What You Need to Know: Internal Networking

Posted on March 1st, 2024 to Uncategorized

One of the questions I get asked most often by my clients is how to meet more buyers within the companies they’re already serving (known as internal networking).

When they started their businesses, they thought it would be easy, after signing one contract, to get introductions to other decision-makers internally who needed their services. But they quickly found out it’s not so simple…

If you Google how to network internally to meet more buyers and grow the value of an account, you’re apt to find dozens of articles about how to get these introductions.

But what they don’t tell you is how to get these introductions in ways that actually lead to business. 

Let’s say you provide leadership development training to one department of a large CPG company and have a great relationship with your direct client. You’re trying to break into other departments and have asked your champion for internal referrals.

She replies with, “Sure – I’d be happy to pass along your name and capabilities deck to my fellow directors.” 

Sounds incredible, right?

Not so fast!

While an introduction is kind of her to make, the offer of passing on some information is not ideal.

In fact, many things would have to line up for this approach to lead to an actual opportunity.

Her fellow directors would need to be in acute pain. Their pain or needs would also have to be a top priority to solve. Plus, an interested director would need to have the budget and authority to get it done (BANT – budget, authority, need, timeliness).

If all four of those items are in place, you might get a call. And, if not, your deck and email will likely go unread or land in the trash.

The same principles of lead generation apply when you’re networking internally to meet new buyers: 

Meet them powerfully, not passively.

In this blog post, you’ll learn why connecting with other buyers within a company powerfully is critical, and four strategies to put yourself in the best position to make the most of your introductions.

Internal Networking Strategy #1: Bare Minimum

Let’s set the stage: your client graciously offered to share your details with a colleague. You’re thrilled but then they ask for a deck or the best link to share.

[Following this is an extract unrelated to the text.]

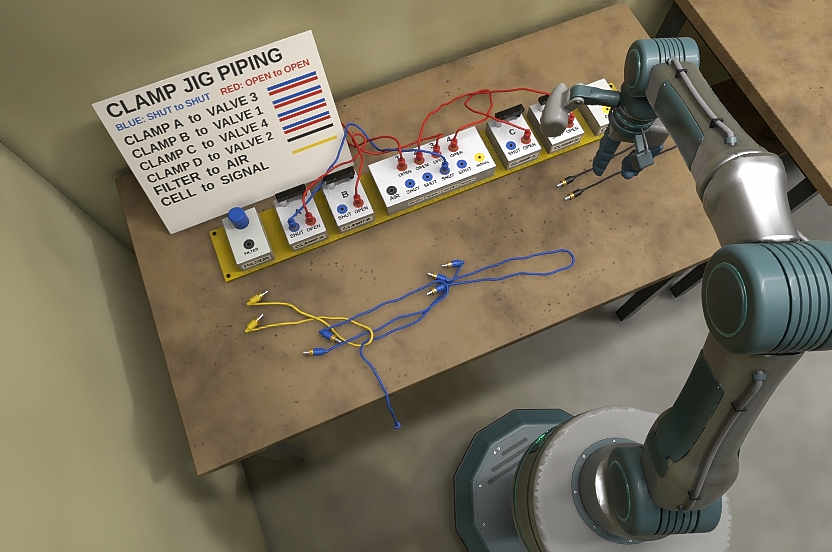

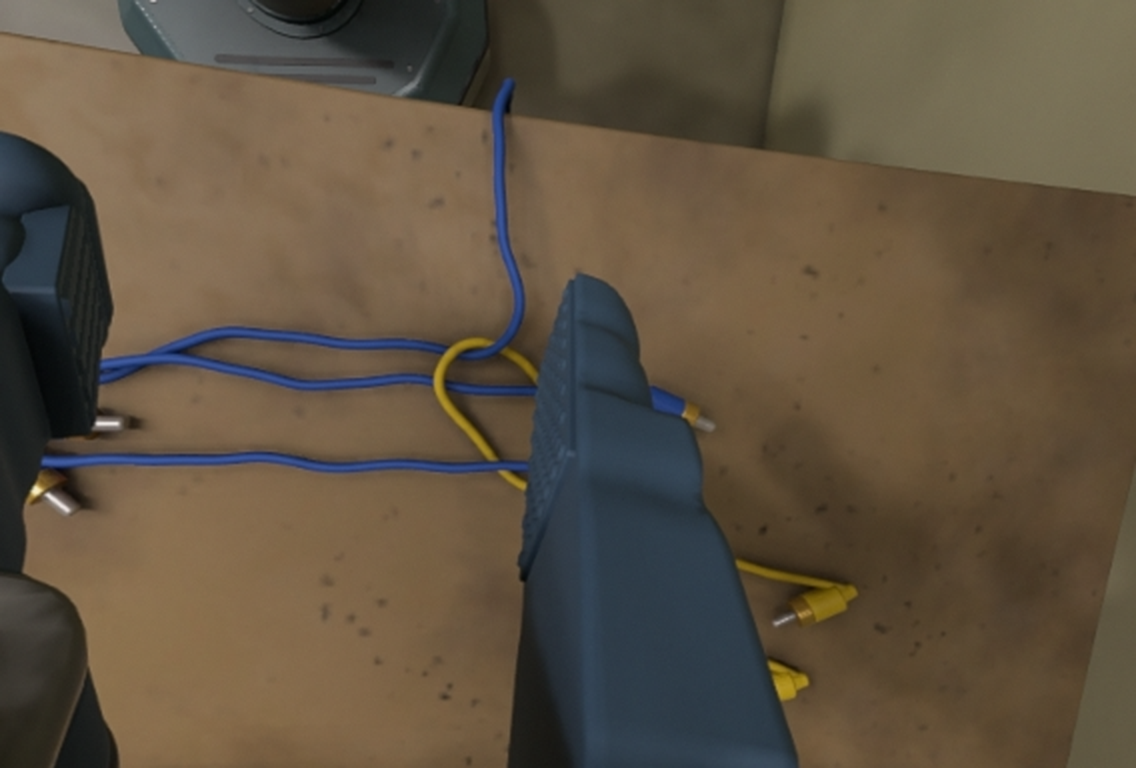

In terms of meeting other buyers powerfully, this is your absolute last resort, yet it’s the way many founders rely on. 

If all of the strategies below don’t work or aren’t at all possible (read to the end!), here’s your strategy:

-> Thank them for making the connection

-> Suggest sharing more information before a deck 

-> Reinforce the value of conversation vs. presentation (even over email)

-> Send a well-written introduction for them to share with their contact

Your ask for this might be something like this:

“Thank you for being willing to make the connection! Would you be open to sharing a bit about us with the CMO and see if they’d be willing to connect for a brief call?

With everyone so busy these days, I find that sharing a deck ahead of having a conversation can add to the overwhelm — when, in reality, we’re here to take work off your plates!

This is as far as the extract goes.